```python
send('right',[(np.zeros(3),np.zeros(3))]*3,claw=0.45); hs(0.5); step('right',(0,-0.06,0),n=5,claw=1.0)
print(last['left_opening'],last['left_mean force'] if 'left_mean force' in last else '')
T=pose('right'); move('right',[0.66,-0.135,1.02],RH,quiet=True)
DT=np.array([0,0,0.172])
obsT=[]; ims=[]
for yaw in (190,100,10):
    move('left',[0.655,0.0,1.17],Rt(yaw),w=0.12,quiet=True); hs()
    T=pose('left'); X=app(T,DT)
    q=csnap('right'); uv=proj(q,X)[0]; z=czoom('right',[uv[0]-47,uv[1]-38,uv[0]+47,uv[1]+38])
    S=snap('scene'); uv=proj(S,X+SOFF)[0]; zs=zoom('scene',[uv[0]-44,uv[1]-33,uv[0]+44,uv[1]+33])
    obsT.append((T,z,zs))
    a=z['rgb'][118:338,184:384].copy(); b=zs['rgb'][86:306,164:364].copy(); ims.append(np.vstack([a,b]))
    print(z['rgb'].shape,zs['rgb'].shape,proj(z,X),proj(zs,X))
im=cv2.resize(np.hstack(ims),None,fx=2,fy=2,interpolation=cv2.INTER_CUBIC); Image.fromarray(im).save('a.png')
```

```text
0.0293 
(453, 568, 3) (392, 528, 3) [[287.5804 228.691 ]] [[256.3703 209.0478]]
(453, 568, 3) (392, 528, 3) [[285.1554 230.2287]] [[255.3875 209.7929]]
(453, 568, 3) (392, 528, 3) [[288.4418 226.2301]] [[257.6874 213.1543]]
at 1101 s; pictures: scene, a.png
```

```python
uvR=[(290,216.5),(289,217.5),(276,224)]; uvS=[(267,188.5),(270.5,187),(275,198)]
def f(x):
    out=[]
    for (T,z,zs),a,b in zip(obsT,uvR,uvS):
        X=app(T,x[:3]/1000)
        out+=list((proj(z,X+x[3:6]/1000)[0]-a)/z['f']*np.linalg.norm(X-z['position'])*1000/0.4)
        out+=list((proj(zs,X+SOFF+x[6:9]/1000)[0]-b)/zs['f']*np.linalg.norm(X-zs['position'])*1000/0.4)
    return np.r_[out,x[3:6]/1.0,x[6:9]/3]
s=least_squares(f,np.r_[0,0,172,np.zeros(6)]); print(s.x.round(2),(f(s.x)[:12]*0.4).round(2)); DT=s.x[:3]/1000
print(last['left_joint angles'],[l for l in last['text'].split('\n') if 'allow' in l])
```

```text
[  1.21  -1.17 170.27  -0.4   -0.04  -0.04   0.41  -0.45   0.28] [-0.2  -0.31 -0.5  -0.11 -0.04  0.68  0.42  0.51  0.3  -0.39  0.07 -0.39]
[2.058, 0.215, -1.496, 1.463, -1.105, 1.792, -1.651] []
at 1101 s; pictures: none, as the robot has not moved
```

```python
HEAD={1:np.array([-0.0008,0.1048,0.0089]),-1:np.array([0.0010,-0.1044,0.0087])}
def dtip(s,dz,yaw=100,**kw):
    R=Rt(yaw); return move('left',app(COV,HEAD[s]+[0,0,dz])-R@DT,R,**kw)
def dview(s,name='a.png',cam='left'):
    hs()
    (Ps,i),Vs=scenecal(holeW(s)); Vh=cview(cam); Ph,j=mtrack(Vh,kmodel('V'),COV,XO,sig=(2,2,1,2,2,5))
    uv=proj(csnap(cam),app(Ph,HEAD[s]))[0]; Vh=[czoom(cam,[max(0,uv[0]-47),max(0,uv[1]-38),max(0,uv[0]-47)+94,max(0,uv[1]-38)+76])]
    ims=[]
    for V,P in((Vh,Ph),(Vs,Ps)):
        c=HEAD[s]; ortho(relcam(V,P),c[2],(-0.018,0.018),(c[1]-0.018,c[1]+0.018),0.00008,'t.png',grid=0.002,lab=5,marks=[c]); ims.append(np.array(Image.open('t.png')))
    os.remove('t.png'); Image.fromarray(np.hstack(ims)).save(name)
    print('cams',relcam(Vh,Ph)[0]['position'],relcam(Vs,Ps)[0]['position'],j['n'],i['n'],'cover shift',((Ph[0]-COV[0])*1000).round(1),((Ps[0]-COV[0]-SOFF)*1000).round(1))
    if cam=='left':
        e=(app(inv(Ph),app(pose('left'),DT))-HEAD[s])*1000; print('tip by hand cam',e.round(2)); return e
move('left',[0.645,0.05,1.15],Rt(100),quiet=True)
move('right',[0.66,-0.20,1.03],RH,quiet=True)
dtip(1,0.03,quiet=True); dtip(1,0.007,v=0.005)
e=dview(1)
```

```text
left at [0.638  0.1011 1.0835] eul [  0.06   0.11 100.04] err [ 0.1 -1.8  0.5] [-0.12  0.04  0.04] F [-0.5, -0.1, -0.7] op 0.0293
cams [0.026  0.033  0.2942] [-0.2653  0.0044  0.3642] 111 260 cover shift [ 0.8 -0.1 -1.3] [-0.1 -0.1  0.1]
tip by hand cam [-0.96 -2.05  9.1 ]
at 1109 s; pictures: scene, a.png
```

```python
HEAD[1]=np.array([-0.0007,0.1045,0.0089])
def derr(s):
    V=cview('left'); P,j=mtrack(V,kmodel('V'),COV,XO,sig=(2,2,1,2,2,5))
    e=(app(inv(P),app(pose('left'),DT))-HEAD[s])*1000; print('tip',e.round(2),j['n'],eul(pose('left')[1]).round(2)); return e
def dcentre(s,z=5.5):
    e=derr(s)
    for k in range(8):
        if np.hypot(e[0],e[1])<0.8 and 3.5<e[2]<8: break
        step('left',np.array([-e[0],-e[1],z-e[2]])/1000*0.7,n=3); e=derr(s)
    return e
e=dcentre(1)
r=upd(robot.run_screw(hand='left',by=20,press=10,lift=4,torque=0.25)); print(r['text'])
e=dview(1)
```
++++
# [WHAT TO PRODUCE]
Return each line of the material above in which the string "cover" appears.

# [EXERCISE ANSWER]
    print('cams',relcam(Vh,Ph)[0]['position'],relcam(Vs,Ps)[0]['position'],j['n'],i['n'],'cover shift',((Ph[0]-COV[0])*1000).round(1),((Ps[0]-COV[0]-SOFF)*1000).round(1))
cams [0.026  0.033  0.2942] [-0.2653  0.0044  0.3642] 111 260 cover shift [ 0.8 -0.1 -1.3] [-0.1 -0.1  0.1]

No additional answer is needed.